### abstract ###
The AraC family transcription factor MarA activates 40 genes of the Escherichia coli chromosome resulting in different levels of resistance to a wide array of antibiotics and to superoxides.
Activation of marA/soxS/rob regulon promoters occurs in a well-defined order with respect to the level of MarA; however, the order of activation does not parallel the strength of MarA binding to promoter sequences.
To understand this lack of correspondence, we developed a computational model of transcriptional activation in which a transcription factor either increases or decreases RNA polymerase binding, and either accelerates or retards post-binding events associated with transcription initiation.
We used the model to analyze data characterizing MarA regulation of promoter activity.
The model clearly explains the lack of correspondence between the order of activation and the MarA-DNA affinity and indicates that the order of activation can only be predicted using information about the strength of the full MarA-polymerase-DNA interaction.
The analysis further suggests that MarA can activate without increasing polymerase binding and that activation can even involve a decrease in polymerase binding, which is opposite to the textbook model of activation by recruitment.
These findings are consistent with published chromatin immunoprecipitation assays of interactions between polymerase and the E. coli chromosome.
We find that activation involving decreased polymerase binding yields lower latency in gene regulation and therefore might confer a competitive advantage to cells.
Our model yields insights into requirements for predicting the order of activation of a regulon and enables us to suggest that activation might involve a decrease in polymerase binding which we expect to be an important theme of gene regulation in E. coli and beyond.
### introduction ###
Transcription factors control cellular protein production by binding to DNA and changing the frequency with which mRNA transcripts are produced.
There are hundreds of transcription factors in Escherichia coli and while most of these target only a small number of genes, there are several that regulate expression of ten or more genes.

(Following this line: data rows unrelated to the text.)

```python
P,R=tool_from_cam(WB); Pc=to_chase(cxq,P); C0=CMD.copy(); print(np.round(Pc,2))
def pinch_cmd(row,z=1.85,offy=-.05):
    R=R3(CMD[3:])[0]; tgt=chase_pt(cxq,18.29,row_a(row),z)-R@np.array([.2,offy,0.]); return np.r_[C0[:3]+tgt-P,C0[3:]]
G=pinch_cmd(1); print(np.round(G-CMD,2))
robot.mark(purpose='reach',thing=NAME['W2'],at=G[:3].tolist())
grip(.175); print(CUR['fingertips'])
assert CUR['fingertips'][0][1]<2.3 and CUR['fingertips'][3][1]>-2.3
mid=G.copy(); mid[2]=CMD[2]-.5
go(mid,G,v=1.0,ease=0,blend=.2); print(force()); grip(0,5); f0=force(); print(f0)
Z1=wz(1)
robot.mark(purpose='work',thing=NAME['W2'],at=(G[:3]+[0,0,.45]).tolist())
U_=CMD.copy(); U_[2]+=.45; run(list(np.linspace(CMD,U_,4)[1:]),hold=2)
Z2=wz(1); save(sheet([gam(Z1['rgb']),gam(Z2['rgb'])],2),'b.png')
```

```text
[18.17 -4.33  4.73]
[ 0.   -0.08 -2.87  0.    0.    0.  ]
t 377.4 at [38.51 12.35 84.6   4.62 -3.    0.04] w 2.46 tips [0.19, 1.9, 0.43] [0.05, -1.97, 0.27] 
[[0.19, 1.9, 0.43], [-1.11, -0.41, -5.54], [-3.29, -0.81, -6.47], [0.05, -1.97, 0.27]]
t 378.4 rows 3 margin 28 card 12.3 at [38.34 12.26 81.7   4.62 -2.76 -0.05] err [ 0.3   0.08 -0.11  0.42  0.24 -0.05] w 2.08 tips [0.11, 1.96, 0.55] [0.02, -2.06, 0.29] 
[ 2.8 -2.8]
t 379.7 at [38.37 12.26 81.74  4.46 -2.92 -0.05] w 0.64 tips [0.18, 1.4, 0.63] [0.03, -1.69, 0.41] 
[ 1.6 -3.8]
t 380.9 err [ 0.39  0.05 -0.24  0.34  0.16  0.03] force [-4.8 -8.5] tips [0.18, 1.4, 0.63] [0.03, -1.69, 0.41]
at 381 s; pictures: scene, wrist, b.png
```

Taken together, such global transcription factors directly regulate more-than half of the 4,300 genes in E. coli and their regulatory interactions yield important insights into the organization of the genetic regulatory network CITATION, CITATION, CITATION.

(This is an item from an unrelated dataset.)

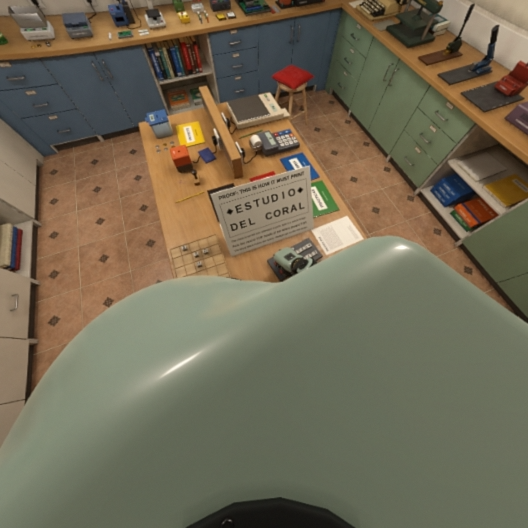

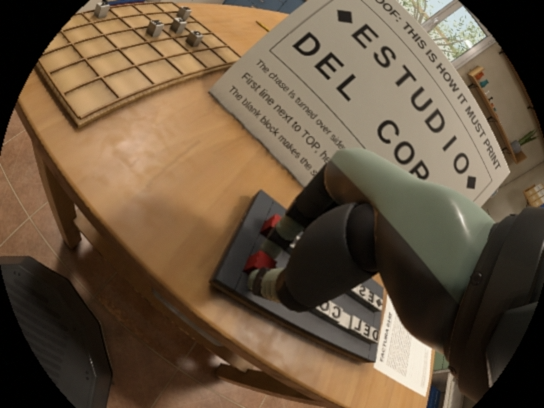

Because they regulate so many genes, global transcription factors also play a large role in controlling cellular behavior; however, insights into behavior are currently limited by a lack of quantitative information about how transcription factors differentially regulate target genes.
One important global transcription factor is MarA, an AraC family protein that activates 40 genes of the Escherichia coli chromosome resulting in different levels of resistance to a wide array of antibiotics and superoxides.
The effect of MarA at different promoters can vary due to changes in the detailed sequence of the DNA-binding site and its distance from and orientation with respect to the promoter CITATION, CITATION.
These variations can influence the order in which the promoters respond to increasing concentrations of MarA and presumably have important functional consequences for E. coli.
To characterize quantitative variations in MarA regulation at different promoters, we recently placed the expression of MarA under the control of the LacI repressor, determined the relationship between isopropyl -D-1-thiogalactopyranoside concentration and the intracellular concentration of MarA, and examined the expression of 10 promoters of the regulon as a function of activator concentration CITATION.
We found that activation of marA/soxS/rob regulon promoters occurs in a well-defined order with respect to the level of MarA, enabling cells to mount a response that is commensurate to the level of threat detected in the environment.
We also found that only the marRAB, sodA, and micF promoters were saturated at the highest level of MarA.
In contrast with a commonly held assumption, we found that the order of activation does not parallel the strength of MarA binding to promoter sequences.
This finding suggested that interactions between MarA and the RNA polymerase transcriptional machinery play an important role in determining the order of activation, but the data did not immediately reveal what the nature of these interactions might be at the various promoters.
Here, we have developed a computational model of promoter activity to understand how interactions between MarA and polymerase activate transcription at the marRAB, sodA, and micF promoters of the 10 we examined previously, these three promoters are the only ones that exhibited saturation, which provides an important constraint for the modeling.
The model was specifically designed to compare a strict recruitment model in which MarA increases polymerase binding but does not increase the rate of post-binding events CITATION, CITATION, with a more general model in which activator can either increase or decrease polymerase binding, and can either increase or decrease the rate of post-binding events.
For each promoter, we evaluated the agreement of both the strict recruitment model and the general model with the data at many points within a physically reasonable region of parameter space.
The model successfully explains why the order of promoter activation does not parallel the strength of MarA-DNA binding.
For all promoters, the best fit of the general model was better than that of the strict recruitment model.
Comparison to the strict recruitment model and full analysis of the goodness-of-fit landscape suggest that MarA does not increase polymerase binding but does increase the rate of post-binding events at these promoters.
Moreover, the analysis for the micF promoter suggests that MarA activation can involve a decrease in polymerase binding that is associated with low latency in gene regulation.
We discuss the broader significance of these findings.